Des flingues, des roses, une voix qui crisse, des tignasses qui tombent, des guitares qui s’élèvent : les Guns N’ Roses ont assuré un show de trois heures, généreux mais trop souvent mécanique, vendredi soir dans la fournaise du Stade de France.
Il a fallu attendre 24 ans pour revoir sur une scène française le groupe californien avec ses membres d’origine : Axl Rose, le chanteur au timbre aigu et au bandana rouge, Slash, le guitariste chevelu inséparable de son haut de forme, et Duff McKagan, le bassiste fan invétéré de Prince.
Il aura aussi et surtout fallu un contrat en or pour que soit actée cette reformation dans le cadre de ce « Not in this lifetime… Tour » entamé l’an dernier aux États-Unis. « Pas dans cette vie », c’est ce qu’avait répondu Rose en 2012 à un journaliste demandant si son groupe se reformerait un jour.
Pour ce groupe qui fut capable de toutes les excentricités et tous les excès au faîte de sa gloire dans la période 1987-1993, manier l’ironie va de pair en 2017 avec une légère propension, jamais vraiment abandonnée, au goût douteux. « Sans quoi les Guns ne seraient pas vraiment les Guns », entend-on d’ailleurs chez des fans invétérés dans les travées du stade.
Guns plus que Roses
Des choix contestables, d’abord observés lors du compte à rebours d’avant entrée en scène, lancé par des détonations d’armes à feux (Guns plus que Roses, donc). Difficile à entendre dans un stade, vu le contexte actuel lié aux menaces terroristes, même pour faire monter l’ambiance. Ensuite musicalement, comme ce Wish You Were Here de Pink Floyd injustement maltraité à deux guitares.
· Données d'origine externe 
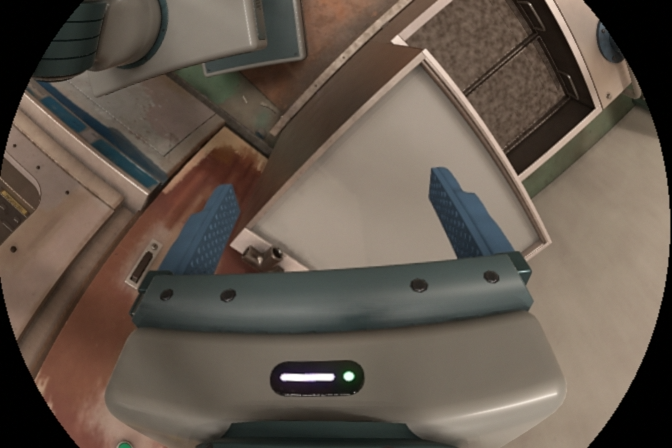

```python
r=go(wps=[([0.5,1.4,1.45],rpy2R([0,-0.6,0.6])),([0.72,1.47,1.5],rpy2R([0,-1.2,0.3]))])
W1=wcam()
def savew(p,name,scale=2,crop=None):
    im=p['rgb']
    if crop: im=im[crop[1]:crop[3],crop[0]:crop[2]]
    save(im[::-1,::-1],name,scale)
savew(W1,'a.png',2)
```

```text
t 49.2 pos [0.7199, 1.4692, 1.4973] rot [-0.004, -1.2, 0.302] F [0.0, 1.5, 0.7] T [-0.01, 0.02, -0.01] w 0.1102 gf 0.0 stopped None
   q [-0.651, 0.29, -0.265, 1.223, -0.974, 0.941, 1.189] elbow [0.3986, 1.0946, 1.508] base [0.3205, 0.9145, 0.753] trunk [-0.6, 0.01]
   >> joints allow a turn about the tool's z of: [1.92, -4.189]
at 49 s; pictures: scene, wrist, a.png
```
Moins coupable que l’autre guitariste Richard Fortus, qui, au-delà de la ressemblance physique, est aux Guns N’ Roses ce que Ron Wood est au Rolling Stones, Slash a tout de même brillé dans son rôle de « guitar-hero », les innombrables gros plans magnifiant sa dextérité aux cordes.
Bien plus qu’Axl Rose, assez souvent limité vocalement, c’est lui qui a surtout obtenu les vivats des quelque 50 000 fans du SDF, avec ses solos qu’il ne joue pourtant plus cigarette à la bouche depuis qu’il a arrêté de fumer.
Reprises inspirées
Sa facilité à sonner comme d’autres « dieux » guitaristes (hormis David Gilmour de Pink Floyd donc) a été impressionnante : ici Jimi Hendrix avec Voodoo Child repris en intro de Civil War, là Chuck Berry sur Johnny B. Goode, ici Angus Young d’AC DC sur Whole Lotta Rosie, là Carlos Santana en jouant langoureusement le thème du Parrain de Nino Rota sur Speak Softly Love.
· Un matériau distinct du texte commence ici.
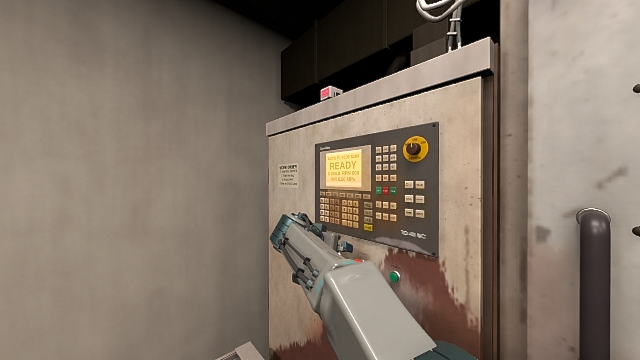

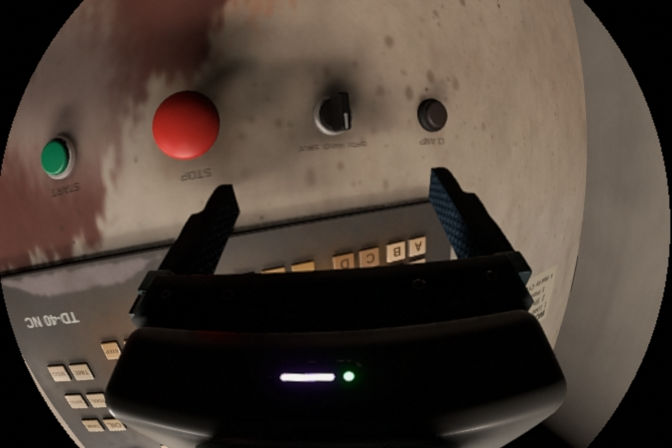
Les Guns N’ Roses n’ont pas été avares en reprises, avec notamment Black Hole Sun, en hommage à son créateur Chris Cornell, ex-leader de Soundgarden récemment suicidé, et deux autres figurant depuis longtemps dans leur discographie : Live and Let Die des Wings et Knocking on Heaven’s Door de Bob Dylan, respectivement présentes sur Use Your Illusion I et II (1991).
Malgré quelques montées en puissance appréciables sur leurs propres tubes Welcome to the Jungle, You could be Mine, Sweet Child O’Mine, Night Train, Don’t Cry ou encore Paradise City, les Guns ont la plupart du temps déroulé leurs titres sans émotion.
A l’image d’Axl Rose, métal hurleur, le visage étonnamment figé par la chirurgie esthétique, malgré une débauche d’énergie incontestable à souvent courir le long de la scène, autant que changer de t-shirts, dix fois, et de chapeau, cinq fois. Histoire de rappeler que les Guns N’ Roses c’était un son, une attitude, mais aussi un sacré look dans les années 80.